Yes, Fei was abused as a child, but not in the way you would expect. This part of the story is long and complicated, but the short of it is that his mother was possessed by another character, Miang  (whom we will talk about another time), and she subjected him to horrific scientific experiments. Eventually, as stated in the videos, the pain of these experiments became too much and he began to develop another persona to deal with the trauma. A darker, evil persona that began to want only to destroy. This Persona would later be given the name of "Id"

the Id personality would take over whenever anything bad would happen to Fei. This is one of the things that separates Fei from other RPG (and other video game characters in general I suppose) protagonists, in that he is one of the frew to actually have multiple personalities. Three of them in fact. And this is where Freud's theory of the Ego, Super ego and the Id comes into play. To understand this we have to look at Fei's three personalities. Which are referred to in game as:
Fei, Id and the Coward.

1. Id.
2. The Coward (Fei's original personality).
3. and the artificial persona known as 'Fei' (the one we come to know throughout the majority of the game).

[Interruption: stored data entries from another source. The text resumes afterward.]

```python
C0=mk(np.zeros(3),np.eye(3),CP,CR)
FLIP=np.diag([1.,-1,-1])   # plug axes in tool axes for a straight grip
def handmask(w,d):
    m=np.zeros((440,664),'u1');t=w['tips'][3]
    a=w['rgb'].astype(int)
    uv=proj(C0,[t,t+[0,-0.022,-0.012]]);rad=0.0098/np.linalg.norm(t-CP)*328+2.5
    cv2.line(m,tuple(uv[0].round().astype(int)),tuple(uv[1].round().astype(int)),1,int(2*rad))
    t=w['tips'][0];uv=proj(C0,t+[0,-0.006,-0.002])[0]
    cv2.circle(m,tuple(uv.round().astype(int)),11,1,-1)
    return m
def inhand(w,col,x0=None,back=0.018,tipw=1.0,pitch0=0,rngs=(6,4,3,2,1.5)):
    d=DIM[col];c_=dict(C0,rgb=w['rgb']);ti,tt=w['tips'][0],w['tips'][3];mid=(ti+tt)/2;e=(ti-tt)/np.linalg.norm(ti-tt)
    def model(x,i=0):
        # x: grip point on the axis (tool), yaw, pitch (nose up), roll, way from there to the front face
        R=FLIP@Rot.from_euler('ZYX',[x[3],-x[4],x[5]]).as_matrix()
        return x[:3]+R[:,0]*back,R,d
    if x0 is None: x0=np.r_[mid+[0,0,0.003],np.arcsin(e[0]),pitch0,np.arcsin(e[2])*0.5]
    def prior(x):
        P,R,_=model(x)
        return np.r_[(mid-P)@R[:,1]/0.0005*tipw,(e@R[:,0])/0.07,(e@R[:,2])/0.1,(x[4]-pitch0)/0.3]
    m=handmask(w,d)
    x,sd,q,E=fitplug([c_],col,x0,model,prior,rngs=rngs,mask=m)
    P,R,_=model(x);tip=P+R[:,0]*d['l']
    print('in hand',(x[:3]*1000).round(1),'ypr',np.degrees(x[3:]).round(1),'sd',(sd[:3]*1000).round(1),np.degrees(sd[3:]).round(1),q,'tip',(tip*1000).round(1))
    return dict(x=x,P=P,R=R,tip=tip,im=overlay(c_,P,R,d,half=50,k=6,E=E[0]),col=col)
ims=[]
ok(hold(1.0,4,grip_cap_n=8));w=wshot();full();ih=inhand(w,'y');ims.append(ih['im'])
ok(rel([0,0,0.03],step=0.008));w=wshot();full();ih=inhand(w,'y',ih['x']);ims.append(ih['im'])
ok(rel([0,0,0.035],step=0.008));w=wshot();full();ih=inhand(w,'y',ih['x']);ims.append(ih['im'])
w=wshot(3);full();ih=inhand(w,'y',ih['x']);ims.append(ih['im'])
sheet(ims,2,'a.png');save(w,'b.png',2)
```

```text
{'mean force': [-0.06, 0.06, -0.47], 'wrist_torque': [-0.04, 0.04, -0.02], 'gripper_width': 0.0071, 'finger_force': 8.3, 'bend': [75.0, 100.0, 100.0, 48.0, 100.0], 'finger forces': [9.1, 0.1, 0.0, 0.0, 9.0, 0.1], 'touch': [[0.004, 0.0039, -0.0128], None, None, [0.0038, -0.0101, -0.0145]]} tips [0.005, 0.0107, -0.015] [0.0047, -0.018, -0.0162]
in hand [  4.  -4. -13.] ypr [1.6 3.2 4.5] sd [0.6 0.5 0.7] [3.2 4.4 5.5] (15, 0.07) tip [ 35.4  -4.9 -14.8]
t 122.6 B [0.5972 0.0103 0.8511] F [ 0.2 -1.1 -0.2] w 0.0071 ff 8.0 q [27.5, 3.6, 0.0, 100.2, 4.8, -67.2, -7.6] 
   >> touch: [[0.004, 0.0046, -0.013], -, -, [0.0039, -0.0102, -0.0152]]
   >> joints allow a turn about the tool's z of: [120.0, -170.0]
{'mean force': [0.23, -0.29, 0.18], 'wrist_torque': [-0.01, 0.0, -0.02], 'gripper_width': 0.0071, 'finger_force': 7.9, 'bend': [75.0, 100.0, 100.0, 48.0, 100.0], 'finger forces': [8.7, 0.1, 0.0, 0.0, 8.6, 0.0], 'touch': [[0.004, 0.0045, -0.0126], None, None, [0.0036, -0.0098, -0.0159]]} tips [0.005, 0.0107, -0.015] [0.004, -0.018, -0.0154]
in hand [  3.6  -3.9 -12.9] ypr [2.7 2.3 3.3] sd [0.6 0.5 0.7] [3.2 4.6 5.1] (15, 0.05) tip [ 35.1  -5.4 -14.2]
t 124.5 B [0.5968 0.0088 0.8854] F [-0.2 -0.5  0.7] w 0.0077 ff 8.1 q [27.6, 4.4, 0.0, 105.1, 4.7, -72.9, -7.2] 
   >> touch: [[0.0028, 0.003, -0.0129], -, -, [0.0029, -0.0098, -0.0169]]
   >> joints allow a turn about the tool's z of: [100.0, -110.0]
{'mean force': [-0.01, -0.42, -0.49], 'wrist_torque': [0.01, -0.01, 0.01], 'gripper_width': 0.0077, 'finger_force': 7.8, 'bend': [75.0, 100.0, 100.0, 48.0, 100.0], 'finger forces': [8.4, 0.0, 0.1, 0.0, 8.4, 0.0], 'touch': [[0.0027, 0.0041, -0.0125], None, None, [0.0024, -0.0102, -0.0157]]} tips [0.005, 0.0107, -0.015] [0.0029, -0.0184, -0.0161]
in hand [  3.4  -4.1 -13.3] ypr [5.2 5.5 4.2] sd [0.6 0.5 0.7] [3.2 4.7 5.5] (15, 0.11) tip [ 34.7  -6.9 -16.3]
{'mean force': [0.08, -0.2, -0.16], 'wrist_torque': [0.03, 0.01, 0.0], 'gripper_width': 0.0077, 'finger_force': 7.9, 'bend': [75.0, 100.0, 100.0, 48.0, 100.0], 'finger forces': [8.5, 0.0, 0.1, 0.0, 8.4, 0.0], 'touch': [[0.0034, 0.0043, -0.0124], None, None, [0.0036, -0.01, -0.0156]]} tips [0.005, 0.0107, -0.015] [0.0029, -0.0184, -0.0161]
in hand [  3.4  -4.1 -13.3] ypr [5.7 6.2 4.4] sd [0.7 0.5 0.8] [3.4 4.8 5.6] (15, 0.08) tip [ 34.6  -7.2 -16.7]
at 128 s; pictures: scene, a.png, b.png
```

Id, like his Freudian counterpart, is unchecked aggression and rage, he represents the unconscious part of Fei's mind. That much is obvious, but what about the other two? Well, the Coward would be the Ego. He's the rational and peaceful side of Fei's mind, Id hates the Coward because he keeps all the happy memories of childhood to himself. So this leaves the artificial persona of Fei as the Super Ego, which acts as the mediator between the two. Although in the game this is done completely unconsciously, as Fei experience memory loss when the Id personality is in control, that is until toward the end of the game where his three personalities are fused back into one.  

There is a lot more to Fei's character that I'm not going to cover here because then we'd be here all night (I.e.: the depression he feels throughout the game, the past lives ect), but what I have outlined alone is enough to show why he's such a great character. He's psychologically possible, and in that sense, he's completely relatable as a character. And a type of character that I wish would show up more in games.